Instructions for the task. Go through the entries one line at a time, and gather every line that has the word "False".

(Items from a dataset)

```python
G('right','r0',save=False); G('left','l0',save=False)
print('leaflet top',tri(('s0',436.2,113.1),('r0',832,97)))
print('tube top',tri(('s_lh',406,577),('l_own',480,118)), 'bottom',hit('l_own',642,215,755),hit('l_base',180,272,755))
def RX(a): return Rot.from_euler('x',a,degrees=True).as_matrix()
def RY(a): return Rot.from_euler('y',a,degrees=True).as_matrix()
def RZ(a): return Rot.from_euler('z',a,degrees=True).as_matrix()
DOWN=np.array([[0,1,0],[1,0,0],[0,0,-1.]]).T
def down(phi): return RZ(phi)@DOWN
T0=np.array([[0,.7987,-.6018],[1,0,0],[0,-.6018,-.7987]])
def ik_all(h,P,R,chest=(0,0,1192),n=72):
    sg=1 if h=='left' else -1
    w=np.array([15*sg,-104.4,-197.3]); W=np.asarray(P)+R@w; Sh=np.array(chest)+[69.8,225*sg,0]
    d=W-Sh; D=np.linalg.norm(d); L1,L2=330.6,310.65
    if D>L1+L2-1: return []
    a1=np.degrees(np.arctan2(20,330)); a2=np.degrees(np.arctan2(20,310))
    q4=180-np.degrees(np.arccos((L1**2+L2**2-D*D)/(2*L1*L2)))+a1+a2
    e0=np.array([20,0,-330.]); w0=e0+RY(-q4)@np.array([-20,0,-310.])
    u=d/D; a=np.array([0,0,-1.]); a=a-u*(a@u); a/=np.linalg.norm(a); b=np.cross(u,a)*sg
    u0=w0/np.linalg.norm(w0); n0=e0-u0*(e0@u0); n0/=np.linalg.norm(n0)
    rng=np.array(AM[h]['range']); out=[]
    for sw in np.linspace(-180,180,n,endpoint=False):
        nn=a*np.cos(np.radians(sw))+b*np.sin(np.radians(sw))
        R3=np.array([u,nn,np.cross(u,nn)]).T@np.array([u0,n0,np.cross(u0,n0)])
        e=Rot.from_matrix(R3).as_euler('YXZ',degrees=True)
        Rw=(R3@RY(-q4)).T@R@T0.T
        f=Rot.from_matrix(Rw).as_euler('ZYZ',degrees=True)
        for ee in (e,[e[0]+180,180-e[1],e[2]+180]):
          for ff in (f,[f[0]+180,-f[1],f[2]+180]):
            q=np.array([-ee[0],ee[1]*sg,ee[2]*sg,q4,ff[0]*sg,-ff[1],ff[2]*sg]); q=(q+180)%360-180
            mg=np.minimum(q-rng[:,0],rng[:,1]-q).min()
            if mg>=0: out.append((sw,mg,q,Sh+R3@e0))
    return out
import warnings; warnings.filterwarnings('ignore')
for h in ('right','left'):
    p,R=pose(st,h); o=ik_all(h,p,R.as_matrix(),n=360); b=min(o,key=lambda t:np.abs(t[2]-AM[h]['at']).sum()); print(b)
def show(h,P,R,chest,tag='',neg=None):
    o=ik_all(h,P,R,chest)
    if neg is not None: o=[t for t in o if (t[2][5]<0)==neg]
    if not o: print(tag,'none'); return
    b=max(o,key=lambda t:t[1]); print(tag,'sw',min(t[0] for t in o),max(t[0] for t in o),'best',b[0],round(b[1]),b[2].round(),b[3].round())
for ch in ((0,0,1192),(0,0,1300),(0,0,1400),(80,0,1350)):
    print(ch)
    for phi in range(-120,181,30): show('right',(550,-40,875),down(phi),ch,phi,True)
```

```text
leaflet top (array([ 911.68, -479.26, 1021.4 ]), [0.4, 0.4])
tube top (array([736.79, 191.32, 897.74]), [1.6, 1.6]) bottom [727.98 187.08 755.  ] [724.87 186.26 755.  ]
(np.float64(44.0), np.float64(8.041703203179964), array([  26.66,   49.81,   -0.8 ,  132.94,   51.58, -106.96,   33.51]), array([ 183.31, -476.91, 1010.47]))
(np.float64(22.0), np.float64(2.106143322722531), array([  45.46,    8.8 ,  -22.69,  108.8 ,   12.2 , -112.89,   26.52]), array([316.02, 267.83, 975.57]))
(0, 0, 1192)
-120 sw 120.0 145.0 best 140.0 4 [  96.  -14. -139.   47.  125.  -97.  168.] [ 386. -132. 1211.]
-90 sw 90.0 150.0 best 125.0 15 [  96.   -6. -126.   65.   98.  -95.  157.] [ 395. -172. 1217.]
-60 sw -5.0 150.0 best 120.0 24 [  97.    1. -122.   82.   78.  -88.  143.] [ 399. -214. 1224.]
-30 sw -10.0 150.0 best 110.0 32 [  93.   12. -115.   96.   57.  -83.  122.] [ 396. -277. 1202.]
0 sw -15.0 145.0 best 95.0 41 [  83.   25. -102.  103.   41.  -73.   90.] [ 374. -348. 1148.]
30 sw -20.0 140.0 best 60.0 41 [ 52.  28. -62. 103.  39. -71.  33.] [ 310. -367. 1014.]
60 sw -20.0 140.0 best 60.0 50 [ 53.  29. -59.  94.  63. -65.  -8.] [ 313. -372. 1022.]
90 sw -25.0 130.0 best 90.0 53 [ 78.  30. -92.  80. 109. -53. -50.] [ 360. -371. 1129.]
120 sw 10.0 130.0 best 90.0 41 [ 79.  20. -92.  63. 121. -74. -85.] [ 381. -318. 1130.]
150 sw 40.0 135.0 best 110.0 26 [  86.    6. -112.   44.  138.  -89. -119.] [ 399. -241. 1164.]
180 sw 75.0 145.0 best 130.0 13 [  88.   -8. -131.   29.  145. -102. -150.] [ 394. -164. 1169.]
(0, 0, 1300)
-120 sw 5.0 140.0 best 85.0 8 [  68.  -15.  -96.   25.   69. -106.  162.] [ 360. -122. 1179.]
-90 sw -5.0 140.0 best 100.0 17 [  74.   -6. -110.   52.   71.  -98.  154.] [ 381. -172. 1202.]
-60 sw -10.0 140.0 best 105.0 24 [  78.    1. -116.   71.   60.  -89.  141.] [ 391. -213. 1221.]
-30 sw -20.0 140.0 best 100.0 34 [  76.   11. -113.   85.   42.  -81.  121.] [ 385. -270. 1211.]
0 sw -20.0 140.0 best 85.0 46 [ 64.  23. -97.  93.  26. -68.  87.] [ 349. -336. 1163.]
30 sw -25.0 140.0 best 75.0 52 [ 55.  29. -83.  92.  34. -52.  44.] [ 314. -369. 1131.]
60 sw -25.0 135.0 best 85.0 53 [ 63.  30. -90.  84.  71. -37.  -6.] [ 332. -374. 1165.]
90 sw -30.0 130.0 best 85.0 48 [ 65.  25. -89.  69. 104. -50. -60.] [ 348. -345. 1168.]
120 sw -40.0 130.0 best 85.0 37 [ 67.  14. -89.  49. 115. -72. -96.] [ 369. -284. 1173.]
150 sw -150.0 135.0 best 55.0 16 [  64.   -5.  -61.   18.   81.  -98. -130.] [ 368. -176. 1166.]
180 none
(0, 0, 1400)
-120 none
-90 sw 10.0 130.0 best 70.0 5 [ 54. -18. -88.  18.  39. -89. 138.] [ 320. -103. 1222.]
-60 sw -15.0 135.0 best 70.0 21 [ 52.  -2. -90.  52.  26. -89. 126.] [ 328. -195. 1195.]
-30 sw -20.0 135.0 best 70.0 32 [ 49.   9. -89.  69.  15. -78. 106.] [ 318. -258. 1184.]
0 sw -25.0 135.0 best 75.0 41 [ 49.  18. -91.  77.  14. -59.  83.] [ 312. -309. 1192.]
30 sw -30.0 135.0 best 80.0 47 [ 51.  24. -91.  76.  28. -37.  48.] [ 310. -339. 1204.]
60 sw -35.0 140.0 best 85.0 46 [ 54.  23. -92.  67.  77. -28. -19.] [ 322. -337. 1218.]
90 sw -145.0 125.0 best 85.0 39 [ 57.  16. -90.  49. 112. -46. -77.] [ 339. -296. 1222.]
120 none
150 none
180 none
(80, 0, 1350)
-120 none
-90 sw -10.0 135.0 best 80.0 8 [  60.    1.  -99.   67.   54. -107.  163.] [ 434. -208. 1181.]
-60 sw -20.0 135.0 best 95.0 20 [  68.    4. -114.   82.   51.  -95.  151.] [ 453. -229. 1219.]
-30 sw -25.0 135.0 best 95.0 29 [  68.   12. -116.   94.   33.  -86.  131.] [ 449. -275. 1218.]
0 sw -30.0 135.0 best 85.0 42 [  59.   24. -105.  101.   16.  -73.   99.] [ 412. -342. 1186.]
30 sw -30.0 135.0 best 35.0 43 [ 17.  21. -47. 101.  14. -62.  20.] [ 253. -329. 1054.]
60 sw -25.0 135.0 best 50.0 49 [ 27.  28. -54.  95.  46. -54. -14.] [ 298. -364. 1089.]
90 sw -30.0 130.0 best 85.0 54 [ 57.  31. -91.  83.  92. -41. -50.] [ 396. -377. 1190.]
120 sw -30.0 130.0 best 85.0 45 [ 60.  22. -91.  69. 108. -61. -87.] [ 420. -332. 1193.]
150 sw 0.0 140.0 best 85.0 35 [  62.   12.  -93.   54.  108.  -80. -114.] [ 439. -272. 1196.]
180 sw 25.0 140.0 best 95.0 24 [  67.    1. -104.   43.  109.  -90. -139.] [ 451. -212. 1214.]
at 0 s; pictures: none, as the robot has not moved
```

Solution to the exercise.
G('right','r0',save=False); G('left','l0',save=False)
    for sw in np.linspace(-180,180,n,endpoint=False):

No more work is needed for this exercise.